The Australian gpvernment is not banning the export of cattle to Vietnam amid allegations of an anti-animal cruelty group that homebred cattle are being sledgehammered in Vietnamese abattoirs.

Prime Minister Tony Abbott told reporters in Brisbane on Wednesday that the allegation of Animals Australia is being investigated and appropriate action will be taken.

"But the last thing we'll do is close down this trade," Abbott said, according to the Sydney Morning Herald.

Abbott said the government will not repeat the mistake of the previous administration in 2011, when then-Prime Minister Julia Gillard suspended live cattle trade to Indonesia because Australian cattle are slaughtered with brutal techniques there.

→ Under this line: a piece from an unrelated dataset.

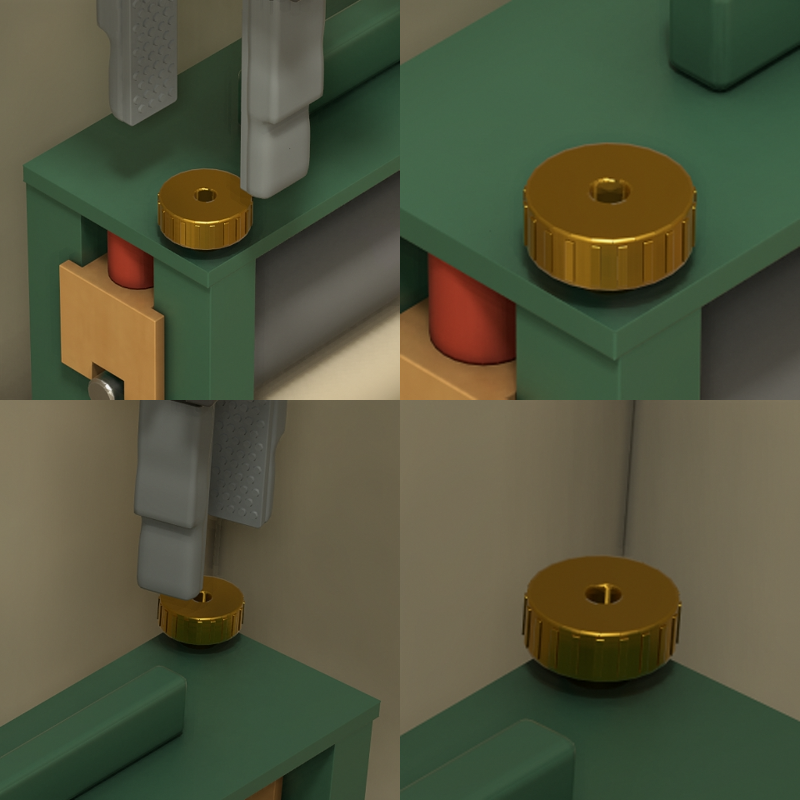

"It cost thousands of Australians their livelihoods, at least for a period. It badly damaged our relations with Indonesia, a country which is very important to us. So it was a crazy decision, probably the most short-sighted blunder in Australian foreign policy in recent memory," Abbott said, according to the Sydney Morning Herald.

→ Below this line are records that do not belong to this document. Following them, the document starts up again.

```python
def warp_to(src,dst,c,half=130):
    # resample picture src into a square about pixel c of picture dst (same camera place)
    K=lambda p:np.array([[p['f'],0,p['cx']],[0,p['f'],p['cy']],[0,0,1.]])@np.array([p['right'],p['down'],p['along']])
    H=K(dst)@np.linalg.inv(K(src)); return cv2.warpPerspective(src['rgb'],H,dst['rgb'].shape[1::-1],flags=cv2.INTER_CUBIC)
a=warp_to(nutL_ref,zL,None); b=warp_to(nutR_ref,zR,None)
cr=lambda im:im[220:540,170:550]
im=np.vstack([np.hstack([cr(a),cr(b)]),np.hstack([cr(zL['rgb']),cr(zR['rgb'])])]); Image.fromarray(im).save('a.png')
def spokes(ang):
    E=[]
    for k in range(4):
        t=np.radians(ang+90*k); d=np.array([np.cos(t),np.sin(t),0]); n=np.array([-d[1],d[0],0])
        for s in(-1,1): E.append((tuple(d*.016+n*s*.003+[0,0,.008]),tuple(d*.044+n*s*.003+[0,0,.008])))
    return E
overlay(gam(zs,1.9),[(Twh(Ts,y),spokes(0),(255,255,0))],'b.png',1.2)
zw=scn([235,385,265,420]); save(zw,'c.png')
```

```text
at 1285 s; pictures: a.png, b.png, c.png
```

Agriculture Minister Barnaby Joyce told ABC TV on Wednesday that the government does not abide nor condone the use of sledgehammers in the slaughter of cattle.

He also ruled out suspending cattle trade with Vietnam, according to Agence France Presse.

Australia exported 178,000 animals to Vietnam in 2014. The market is said to be worth $79 million annually.

Under Australia's Exporter Supply Chain Assurance System (ESCAS) set up in 2011, animals exported from Australia should be treated humanely.

Joyce said cattle exporters reported in March three Vietnamese abattoirs where Australian cattle are killed with sledgehammers and his department is tracing how the animals ended up in those slaughterhouses not accredited under ESCAS.

Animals Australia filed last week a complaint with the Department of Agriculture (DOA) after getting a hold of video footages showing Australian cattle being killed with sledgehammers in Vietnamese abattoirs.

The group recalled that a similar complaint was lodged by a citizen with the DOA in June 2013 to no avail, so it is requesting a meeting with the Australian Live Exporters' Council (ALEC) in case the said agency fails to take action.

ALEC Chief Executive Alison Penfold said the organization is aware of the practice in Vietnam which is banned by its members, according to a press statement. Penfold blamed the problem on the transfer of Australian cattle to non-approved slaughterhouses in northern Vietnam.

Cattle exporters are remedying the problem by requiring Vietnamese importers to install CCTV cameras in feedlot and abattoir for monitoring of acceptable stunning method before slaughter exporters stop supplying cattle to abattoirs found to have maltreated animals.

"We mean business by continuing to trade with those Vietnamese supply chains that are committed to good standards of welfare and we mean business by refusing to trade with those that don't," Penfold said in the press statement.